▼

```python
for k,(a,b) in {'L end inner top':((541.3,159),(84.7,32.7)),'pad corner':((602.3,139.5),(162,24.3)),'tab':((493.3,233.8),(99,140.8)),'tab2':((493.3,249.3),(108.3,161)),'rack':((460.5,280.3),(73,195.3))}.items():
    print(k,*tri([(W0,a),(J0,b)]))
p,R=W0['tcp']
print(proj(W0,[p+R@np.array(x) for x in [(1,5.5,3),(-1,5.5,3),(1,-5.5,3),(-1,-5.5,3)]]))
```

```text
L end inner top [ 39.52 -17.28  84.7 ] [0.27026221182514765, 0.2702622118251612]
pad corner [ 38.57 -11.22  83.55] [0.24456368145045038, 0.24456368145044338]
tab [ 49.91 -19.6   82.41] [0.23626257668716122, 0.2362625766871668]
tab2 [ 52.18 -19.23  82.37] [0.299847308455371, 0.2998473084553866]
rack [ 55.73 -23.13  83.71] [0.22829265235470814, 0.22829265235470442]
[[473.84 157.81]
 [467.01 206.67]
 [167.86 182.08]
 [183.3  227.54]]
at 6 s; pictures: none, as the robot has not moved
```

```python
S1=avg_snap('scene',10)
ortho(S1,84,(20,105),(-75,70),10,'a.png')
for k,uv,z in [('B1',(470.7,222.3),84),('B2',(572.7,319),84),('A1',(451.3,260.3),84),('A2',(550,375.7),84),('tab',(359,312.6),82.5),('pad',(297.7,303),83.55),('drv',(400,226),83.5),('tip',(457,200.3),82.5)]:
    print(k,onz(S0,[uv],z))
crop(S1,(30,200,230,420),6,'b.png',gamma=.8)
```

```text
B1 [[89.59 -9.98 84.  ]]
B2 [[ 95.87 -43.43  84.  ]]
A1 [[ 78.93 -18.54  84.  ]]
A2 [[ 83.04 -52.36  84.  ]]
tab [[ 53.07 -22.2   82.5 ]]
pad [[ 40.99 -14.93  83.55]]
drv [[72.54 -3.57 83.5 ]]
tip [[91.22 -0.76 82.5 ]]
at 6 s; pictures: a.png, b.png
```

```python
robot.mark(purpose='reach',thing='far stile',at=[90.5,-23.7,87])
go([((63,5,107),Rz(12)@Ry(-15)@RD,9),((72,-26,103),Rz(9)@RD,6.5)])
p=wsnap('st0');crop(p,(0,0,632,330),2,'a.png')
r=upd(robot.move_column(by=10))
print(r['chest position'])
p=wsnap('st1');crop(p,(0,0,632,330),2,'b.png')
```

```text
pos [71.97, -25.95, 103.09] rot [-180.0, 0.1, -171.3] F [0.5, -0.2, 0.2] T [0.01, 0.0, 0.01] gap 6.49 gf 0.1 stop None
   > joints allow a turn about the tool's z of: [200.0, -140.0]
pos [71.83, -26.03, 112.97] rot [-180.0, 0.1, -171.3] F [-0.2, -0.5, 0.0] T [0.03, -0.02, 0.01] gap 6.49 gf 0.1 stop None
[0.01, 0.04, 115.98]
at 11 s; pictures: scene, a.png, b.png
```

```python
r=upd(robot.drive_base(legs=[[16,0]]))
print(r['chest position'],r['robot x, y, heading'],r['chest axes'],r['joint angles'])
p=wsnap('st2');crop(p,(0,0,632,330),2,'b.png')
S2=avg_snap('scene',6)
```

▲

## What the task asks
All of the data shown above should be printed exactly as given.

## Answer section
```python
for k,(a,b) in {'L end inner top':((541.3,159),(84.7,32.7)),'pad corner':((602.3,139.5),(162,24.3)),'tab':((493.3,233.8),(99,140.8)),'tab2':((493.3,249.3),(108.3,161)),'rack':((460.5,280.3),(73,195.3))}.items():
    print(k,*tri([(W0,a),(J0,b)]))
p,R=W0['tcp']
print(proj(W0,[p+R@np.array(x) for x in [(1,5.5,3),(-1,5.5,3),(1,-5.5,3),(-1,-5.5,3)]]))
```

```text
L end inner top [ 39.52 -17.28  84.7 ] [0.27026221182514765, 0.2702622118251612]
pad corner [ 38.57 -11.22  83.55] [0.24456368145045038, 0.24456368145044338]
tab [ 49.91 -19.6   82.41] [0.23626257668716122, 0.2362625766871668]
tab2 [ 52.18 -19.23  82.37] [0.299847308455371, 0.2998473084553866]
rack [ 55.73 -23.13  83.71] [0.22829265235470814, 0.22829265235470442]
[[473.84 157.81]
 [467.01 206.67]
 [167.86 182.08]
 [183.3  227.54]]
at 6 s; pictures: none, as the robot has not moved
```

```python
S1=avg_snap('scene',10)
ortho(S1,84,(20,105),(-75,70),10,'a.png')
for k,uv,z in [('B1',(470.7,222.3),84),('B2',(572.7,319),84),('A1',(451.3,260.3),84),('A2',(550,375.7),84),('tab',(359,312.6),82.5),('pad',(297.7,303),83.55),('drv',(400,226),83.5),('tip',(457,200.3),82.5)]:
    print(k,onz(S0,[uv],z))
crop(S1,(30,200,230,420),6,'b.png',gamma=.8)
```

```text
B1 [[89.59 -9.98 84.  ]]
B2 [[ 95.87 -43.43  84.  ]]
A1 [[ 78.93 -18.54  84.  ]]
A2 [[ 83.04 -52.36  84.  ]]
tab [[ 53.07 -22.2   82.5 ]]
pad [[ 40.99 -14.93  83.55]]
drv [[72.54 -3.57 83.5 ]]
tip [[91.22 -0.76 82.5 ]]
at 6 s; pictures: a.png, b.png
```

```python
robot.mark(purpose='reach',thing='far stile',at=[90.5,-23.7,87])
go([((63,5,107),Rz(12)@Ry(-15)@RD,9),((72,-26,103),Rz(9)@RD,6.5)])
p=wsnap('st0');crop(p,(0,0,632,330),2,'a.png')
r=upd(robot.move_column(by=10))
print(r['chest position'])
p=wsnap('st1');crop(p,(0,0,632,330),2,'b.png')
```

```text
pos [71.97, -25.95, 103.09] rot [-180.0, 0.1, -171.3] F [0.5, -0.2, 0.2] T [0.01, 0.0, 0.01] gap 6.49 gf 0.1 stop None
   > joints allow a turn about the tool's z of: [200.0, -140.0]
pos [71.83, -26.03, 112.97] rot [-180.0, 0.1, -171.3] F [-0.2, -0.5, 0.0] T [0.03, -0.02, 0.01] gap 6.49 gf 0.1 stop None
[0.01, 0.04, 115.98]
at 11 s; pictures: scene, a.png, b.png
```

```python
r=upd(robot.drive_base(legs=[[16,0]]))
print(r['chest position'],r['robot x, y, heading'],r['chest axes'],r['joint angles'])
p=wsnap('st2');crop(p,(0,0,632,330),2,'b.png')
S2=avg_snap('scene',6)
```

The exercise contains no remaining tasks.